4,7 Prozent, also nicht einmal jeder 20. der vom IAB befragten Betriebe entschied sich für Personalabbau. Und auch hier lohnt sich ein Blick auf die Details: Wurde die Zahl der Mitarbeiter reduziert, dann laut Studie meist durch den Verzicht auf Neueinstellungen. Zurück hielten sich hier laut eigener Aussage gut zehn Prozent der Firmen, weitere 5,3 Prozent erwägen, damit zukünftig zu reagieren.

In konkreten Zahlen heißt das dem IAB zufolge: Ohne den Mindestlohn wären rund 60.000 Stellen mehr geschaffen worden. Die Zahl der Mini-Jobs verringerte sich um etwa 90.000. Rund 50 Prozent der Stellen wurden jedoch in sozialversicherungspflichtige Jobs umgewandelt. Der „negative Beschäftigungseffekt“ aufgrund des Mindestlohns sei damit relativ gering, so die Wissenschaftler.

Mit seiner Mindestlohnregelung ist Deutschland längst nicht allein. In 22 der 28 EU-Staaten galt zum Stand Juli 2016 ein branchen­übergreifender gesetzlicher Mindestlohn, unter ihnen liegt die Bundesrepublik an siebter Stelle. Spitzenreiter waren laut dem Statistischen Bundesamt Anfang 2016 Luxemburg mit 11,12 Euro sowie Frankreich mit 9,67 Euro, am unteren Ende lag Bulgarien mit 1,24 Euro.

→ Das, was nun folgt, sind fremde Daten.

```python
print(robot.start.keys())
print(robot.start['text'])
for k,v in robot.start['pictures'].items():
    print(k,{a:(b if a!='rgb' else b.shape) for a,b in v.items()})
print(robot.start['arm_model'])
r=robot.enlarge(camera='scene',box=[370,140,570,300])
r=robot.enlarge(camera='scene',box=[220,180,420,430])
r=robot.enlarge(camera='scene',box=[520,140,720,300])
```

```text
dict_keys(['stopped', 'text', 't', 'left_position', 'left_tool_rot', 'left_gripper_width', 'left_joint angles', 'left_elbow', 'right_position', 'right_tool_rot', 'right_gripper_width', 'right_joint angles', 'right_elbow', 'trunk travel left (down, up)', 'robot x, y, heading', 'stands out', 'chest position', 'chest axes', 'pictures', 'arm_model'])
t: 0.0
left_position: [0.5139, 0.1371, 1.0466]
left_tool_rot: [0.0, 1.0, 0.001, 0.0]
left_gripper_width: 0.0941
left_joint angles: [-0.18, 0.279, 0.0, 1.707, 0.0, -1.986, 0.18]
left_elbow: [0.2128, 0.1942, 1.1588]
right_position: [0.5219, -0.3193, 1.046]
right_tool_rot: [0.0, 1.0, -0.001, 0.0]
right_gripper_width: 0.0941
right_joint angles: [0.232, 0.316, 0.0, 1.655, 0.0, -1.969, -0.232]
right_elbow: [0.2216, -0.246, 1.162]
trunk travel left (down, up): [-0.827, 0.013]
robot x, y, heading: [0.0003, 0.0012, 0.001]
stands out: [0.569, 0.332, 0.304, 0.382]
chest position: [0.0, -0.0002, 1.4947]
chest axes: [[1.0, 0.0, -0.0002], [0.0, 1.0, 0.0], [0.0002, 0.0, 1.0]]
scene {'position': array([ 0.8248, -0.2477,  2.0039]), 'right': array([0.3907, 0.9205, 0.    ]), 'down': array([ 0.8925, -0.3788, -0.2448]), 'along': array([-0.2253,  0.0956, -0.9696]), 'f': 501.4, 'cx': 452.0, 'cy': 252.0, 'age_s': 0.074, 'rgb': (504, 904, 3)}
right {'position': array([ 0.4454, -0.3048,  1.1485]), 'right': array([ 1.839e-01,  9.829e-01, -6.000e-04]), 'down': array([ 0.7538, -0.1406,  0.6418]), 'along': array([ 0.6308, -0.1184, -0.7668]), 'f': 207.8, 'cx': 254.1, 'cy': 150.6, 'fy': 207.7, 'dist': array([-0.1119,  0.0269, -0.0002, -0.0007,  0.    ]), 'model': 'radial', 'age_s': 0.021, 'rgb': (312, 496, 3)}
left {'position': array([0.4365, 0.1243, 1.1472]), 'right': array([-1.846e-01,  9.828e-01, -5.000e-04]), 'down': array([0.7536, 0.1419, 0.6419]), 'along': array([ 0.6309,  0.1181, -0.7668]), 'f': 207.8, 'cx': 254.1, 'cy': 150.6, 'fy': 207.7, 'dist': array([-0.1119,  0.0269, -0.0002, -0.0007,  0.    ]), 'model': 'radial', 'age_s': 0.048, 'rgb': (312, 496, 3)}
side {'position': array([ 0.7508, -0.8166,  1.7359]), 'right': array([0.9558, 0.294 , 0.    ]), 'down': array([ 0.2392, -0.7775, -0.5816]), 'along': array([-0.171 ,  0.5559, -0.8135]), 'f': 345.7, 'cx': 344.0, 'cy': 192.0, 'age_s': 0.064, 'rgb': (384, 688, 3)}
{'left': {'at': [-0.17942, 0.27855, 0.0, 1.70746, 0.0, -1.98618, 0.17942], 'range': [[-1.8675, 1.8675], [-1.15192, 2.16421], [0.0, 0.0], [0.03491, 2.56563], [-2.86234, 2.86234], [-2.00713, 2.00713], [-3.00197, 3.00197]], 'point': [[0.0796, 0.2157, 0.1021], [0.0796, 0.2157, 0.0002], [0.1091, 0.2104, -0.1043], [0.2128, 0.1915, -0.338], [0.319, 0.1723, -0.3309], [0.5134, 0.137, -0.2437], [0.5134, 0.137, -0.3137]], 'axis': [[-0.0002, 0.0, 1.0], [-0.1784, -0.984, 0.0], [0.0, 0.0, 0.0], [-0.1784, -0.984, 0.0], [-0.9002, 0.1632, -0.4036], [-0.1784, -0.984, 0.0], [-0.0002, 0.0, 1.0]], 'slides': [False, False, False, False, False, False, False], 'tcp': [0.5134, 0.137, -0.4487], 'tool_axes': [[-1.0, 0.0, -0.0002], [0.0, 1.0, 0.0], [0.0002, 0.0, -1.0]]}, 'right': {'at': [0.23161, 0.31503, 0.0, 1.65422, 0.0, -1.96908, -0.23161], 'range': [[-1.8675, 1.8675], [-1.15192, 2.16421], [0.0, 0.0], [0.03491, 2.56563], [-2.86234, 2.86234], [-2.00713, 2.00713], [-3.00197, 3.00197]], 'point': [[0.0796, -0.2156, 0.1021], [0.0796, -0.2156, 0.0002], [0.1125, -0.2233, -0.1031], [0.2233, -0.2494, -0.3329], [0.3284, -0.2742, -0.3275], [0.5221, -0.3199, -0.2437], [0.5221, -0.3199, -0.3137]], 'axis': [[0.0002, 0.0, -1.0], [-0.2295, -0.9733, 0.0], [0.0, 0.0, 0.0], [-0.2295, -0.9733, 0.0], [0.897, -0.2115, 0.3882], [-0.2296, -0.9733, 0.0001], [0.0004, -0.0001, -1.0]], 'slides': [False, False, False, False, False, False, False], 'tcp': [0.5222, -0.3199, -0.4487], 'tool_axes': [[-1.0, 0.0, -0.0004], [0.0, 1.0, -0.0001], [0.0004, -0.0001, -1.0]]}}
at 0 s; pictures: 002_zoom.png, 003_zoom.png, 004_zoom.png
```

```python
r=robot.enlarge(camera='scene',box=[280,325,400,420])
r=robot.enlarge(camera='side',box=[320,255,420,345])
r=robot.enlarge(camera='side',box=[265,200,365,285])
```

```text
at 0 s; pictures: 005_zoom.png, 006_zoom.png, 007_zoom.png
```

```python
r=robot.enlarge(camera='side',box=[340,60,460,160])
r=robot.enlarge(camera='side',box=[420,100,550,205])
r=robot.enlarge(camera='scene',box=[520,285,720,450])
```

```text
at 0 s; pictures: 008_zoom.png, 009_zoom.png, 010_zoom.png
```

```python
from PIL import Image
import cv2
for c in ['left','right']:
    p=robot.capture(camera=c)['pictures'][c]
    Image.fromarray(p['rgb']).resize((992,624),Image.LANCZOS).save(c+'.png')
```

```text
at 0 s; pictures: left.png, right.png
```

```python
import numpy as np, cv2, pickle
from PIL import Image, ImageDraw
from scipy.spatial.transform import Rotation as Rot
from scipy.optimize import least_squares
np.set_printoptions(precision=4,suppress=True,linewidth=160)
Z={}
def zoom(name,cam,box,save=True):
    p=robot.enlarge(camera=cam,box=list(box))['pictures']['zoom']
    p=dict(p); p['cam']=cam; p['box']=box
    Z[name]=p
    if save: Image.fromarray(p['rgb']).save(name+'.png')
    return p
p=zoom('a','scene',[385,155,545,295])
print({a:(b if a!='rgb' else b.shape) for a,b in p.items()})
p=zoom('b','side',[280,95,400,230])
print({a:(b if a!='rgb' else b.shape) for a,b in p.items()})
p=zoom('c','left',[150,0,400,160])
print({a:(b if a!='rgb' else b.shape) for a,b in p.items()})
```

Die Studie zeigt aber auch, dass mehr Betriebe auf anderen Wegen versuchten, Kosten zu sparen. Denn noch immer gibt es etliche Ausnahmeregelungen, die es erlauben, zum Beispiel Auszubildende, Praktikanten oder Langzeitarbeitslose vorübergehend mit weniger als 8,50 Euro zu entlohnen. Viele Unternehmen griffen auch auf flexible Beschäftigungsformen wie Leiharbeit oder Befristungen zurück oder verkürzten die Arbeitszeit.

Der deutsche Mindestlohn soll alle zwei Jahre an die Tarifentwicklung angeglichen werden. Zum 1. Januar 2017 wird er um 34 Cent erhöht, sollte sich die bisherige Entwicklung fortsetzen. Die Wirtschaft dürfte davon profitieren, denn mit wachsenden Löhnen wächst erfahrungsgemäß auch die Kaufkraft weiter.

Hintergrund

Die Mehrzahl der EU-Mitgliedsstaaten schreibt einen Mindestlohn vor, er ist in den EU-Staaten jedoch unterschiedlich geregelt. Dänemark, Finnland, Italien, Österreich, Schweden und Zypern haben bislang keinen branchen­übergreifenden gesetzlichen Mindestlohn.